SampleToYM2612

ML model for predicting the main register settings for a single patch for the Yamaha YM2612 FM synthesis sound chip used in the Sega Genesis/Mega Drive. To be precise, it will be expected to predict the register settings for...

1. the algorithm used (out of 8 possibilities ranging from simple 4-way additive synthesis to a single chain of 1 carrier and 3 modulators),
2. the ratios of all operator frequencies to the fundamental frequency (determined by the note being played), and
3. the amplitudes of the sine wave operators used.

It bases its prediction on the spectrogram of an audio sample. The model will be trained using the spectra (features) and the aforementioned chip registers (targets) of samples taken from the output of a Sega Genesis (or, for the time being, the Deflemask Genesis music tracker, which is sound-accurate enough for now).

Comments about the scope of this project:

I'll be happy to accomplish what I've promised above, as it forms the core essence of the sound. See the "In the future" list below for details on my plan to incorporate note release behavior for each operator.

Note:

This repository is missing the following directories referenced in the code, because the files are too large or numerous to push to GitHub:

• data (Large CSV files containing the spectrogram data and raw audio data)
• patches (Collection of synth patch files in a binary format the Genesis can read)
• wav (Recorded samples of the patch files being played in the Deflemask music tracker)
• val_patches and val_wav (same as above, but for model validation)

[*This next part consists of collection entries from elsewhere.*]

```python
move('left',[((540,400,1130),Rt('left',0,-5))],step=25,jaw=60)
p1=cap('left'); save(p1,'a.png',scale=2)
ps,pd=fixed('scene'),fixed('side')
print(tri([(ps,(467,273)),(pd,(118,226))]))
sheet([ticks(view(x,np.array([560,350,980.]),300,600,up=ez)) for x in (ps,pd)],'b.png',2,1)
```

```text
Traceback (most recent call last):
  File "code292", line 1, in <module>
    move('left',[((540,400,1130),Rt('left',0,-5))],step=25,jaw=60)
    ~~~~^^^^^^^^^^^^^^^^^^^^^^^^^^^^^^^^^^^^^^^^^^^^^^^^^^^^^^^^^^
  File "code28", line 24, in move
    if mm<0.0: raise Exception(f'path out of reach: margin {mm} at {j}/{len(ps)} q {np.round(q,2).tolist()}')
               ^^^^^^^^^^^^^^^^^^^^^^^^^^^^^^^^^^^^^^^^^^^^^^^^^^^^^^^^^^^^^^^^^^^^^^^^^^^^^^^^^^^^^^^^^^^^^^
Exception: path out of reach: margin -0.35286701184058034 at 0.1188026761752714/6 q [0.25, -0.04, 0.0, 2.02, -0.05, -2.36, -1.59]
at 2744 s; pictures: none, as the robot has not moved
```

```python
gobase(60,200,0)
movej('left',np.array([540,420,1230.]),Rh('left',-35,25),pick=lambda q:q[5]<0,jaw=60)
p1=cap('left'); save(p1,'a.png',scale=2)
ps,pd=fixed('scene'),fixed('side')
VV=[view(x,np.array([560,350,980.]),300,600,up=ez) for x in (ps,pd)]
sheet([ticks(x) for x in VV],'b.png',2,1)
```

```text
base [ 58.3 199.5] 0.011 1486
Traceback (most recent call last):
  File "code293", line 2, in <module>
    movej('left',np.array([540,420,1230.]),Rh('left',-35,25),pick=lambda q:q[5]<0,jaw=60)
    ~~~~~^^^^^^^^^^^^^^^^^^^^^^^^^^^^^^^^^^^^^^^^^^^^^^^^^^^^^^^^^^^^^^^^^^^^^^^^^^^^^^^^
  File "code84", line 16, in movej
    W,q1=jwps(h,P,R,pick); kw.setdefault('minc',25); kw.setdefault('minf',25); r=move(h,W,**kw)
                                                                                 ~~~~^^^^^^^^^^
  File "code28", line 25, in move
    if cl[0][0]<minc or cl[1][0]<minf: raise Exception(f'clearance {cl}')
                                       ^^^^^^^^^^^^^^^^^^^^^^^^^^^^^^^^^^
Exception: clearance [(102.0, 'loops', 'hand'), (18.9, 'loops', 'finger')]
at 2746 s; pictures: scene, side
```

However, for personal use, you don't need anything in those directories.

Packages needed to use:

• numpy
• os
• pandas
• tensorflow (I used 2.11, though 2.10 should work if you're running a CUDA setup on Windows)

To set up:

• Create a main directory to store everything in.
• Download the models and src directories to the main directory.
• Create subdirectories input and output in the main directory.

To use:

• Place WAV files that are at least 3.25 seconds* long in the input directory. If you are including percussion samples, be sure to fill out the rest of the time with silence. These must be in MONO, so use Audacity or another converter tool if necessary.
• Go into s2g_main.py and set the booleans for FM algorithms you wish to use.
• Run s2g_main.py from the CLI.
• The generated patch files are placed in the output directory.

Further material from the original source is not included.